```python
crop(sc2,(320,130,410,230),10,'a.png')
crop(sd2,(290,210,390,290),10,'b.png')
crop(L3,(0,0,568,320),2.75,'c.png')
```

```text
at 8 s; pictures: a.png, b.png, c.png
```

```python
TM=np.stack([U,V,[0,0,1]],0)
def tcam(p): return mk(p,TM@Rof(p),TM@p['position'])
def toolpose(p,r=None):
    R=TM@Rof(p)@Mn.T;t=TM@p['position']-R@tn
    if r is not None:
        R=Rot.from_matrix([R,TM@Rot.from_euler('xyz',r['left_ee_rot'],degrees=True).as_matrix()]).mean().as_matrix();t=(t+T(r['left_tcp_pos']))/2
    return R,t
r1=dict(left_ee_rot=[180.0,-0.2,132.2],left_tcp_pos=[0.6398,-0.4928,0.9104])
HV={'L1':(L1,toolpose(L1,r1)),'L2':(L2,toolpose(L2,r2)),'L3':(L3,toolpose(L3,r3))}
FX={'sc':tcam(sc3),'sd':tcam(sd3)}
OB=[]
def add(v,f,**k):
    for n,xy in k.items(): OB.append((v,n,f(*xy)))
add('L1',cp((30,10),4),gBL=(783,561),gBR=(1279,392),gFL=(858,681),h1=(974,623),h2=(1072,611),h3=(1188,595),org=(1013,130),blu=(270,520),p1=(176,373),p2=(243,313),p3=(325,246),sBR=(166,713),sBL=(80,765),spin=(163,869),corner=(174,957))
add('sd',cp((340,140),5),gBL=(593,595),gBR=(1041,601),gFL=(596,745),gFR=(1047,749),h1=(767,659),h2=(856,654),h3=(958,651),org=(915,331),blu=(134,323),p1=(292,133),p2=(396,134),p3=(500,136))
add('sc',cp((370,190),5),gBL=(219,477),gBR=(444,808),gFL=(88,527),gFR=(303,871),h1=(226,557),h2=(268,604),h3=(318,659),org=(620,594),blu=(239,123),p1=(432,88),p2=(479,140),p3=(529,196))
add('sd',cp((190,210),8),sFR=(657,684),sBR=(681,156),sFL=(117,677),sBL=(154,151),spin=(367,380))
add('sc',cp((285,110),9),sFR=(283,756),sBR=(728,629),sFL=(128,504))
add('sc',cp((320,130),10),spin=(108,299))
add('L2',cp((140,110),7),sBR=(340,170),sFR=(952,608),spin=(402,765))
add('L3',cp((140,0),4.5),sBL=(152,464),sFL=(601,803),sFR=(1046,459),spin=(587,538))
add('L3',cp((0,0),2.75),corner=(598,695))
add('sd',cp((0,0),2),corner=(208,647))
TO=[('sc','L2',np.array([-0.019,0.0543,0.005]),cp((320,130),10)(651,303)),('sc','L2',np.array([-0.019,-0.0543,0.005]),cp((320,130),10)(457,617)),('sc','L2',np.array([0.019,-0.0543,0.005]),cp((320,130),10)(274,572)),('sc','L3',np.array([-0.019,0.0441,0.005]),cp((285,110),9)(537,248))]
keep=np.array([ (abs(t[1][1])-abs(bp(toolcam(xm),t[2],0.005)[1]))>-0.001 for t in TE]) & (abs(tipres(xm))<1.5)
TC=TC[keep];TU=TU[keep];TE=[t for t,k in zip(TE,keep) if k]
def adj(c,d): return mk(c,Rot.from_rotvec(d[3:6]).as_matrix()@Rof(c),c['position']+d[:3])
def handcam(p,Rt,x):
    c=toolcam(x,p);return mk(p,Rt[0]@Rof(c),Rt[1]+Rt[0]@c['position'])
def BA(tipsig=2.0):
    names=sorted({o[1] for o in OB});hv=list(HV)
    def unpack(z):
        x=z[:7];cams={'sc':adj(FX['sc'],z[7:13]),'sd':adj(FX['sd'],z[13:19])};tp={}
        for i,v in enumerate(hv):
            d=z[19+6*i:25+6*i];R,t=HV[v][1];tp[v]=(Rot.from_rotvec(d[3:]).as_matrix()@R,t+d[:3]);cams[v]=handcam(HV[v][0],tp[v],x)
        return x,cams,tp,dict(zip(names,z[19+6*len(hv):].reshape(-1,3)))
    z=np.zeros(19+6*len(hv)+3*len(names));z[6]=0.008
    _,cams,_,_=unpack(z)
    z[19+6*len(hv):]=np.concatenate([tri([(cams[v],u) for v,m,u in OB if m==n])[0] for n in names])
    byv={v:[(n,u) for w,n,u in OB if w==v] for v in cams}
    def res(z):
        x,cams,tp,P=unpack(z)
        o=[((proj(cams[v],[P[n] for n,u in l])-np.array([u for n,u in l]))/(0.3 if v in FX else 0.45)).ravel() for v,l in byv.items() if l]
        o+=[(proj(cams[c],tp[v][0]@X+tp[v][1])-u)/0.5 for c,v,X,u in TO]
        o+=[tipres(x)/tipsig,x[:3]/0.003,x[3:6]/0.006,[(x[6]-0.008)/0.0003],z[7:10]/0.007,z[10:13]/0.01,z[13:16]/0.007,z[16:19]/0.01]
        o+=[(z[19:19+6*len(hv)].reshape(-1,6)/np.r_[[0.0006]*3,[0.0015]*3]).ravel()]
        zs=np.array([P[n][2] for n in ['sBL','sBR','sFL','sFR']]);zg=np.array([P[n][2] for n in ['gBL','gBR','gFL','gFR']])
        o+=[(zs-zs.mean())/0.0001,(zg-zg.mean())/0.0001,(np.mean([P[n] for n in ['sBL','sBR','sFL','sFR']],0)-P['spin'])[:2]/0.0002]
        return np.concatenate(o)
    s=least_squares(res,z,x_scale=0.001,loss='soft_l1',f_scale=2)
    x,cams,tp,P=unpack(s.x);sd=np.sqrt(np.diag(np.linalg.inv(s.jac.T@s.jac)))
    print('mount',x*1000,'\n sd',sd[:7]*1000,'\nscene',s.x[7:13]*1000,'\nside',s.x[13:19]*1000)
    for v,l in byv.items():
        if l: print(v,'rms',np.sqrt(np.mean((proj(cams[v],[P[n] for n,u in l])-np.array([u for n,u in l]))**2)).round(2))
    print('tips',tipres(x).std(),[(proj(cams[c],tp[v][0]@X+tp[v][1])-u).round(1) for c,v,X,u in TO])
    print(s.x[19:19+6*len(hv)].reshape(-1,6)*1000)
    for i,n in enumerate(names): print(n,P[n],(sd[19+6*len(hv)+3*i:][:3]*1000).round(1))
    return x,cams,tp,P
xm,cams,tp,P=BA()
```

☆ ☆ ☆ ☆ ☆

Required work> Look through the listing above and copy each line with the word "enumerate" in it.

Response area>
        for i,v in enumerate(hv):
    for i,n in enumerate(names): print(n,P[n],(sd[19+6*len(hv)+3*i:][:3]*1000).round(1))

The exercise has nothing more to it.